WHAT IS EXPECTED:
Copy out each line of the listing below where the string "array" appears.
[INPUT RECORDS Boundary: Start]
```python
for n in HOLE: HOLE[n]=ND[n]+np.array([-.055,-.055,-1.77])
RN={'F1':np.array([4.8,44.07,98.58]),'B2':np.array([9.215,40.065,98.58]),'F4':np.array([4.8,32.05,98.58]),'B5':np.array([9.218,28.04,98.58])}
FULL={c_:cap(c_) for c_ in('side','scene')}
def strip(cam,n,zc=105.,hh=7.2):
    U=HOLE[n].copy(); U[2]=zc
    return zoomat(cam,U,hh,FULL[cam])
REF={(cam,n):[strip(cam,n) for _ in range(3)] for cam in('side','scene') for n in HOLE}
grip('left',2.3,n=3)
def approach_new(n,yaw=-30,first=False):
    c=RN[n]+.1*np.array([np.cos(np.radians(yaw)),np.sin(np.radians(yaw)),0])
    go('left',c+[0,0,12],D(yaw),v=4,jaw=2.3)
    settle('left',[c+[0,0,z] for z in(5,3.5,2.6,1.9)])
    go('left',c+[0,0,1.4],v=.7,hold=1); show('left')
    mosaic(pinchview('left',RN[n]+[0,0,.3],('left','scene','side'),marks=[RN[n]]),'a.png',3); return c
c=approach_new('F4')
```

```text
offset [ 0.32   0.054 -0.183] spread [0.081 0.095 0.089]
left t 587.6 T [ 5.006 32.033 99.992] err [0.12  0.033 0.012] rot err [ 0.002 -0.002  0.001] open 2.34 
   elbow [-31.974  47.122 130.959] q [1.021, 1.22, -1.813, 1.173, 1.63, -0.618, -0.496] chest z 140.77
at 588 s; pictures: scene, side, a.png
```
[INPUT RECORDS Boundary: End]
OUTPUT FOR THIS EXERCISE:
for n in HOLE: HOLE[n]=ND[n]+np.array([-.055,-.055,-1.77])
RN={'F1':np.array([4.8,44.07,98.58]),'B2':np.array([9.215,40.065,98.58]),'F4':np.array([4.8,32.05,98.58]),'B5':np.array([9.218,28.04,98.58])}
    c=RN[n]+.1*np.array([np.cos(np.radians(yaw)),np.sin(np.radians(yaw)),0])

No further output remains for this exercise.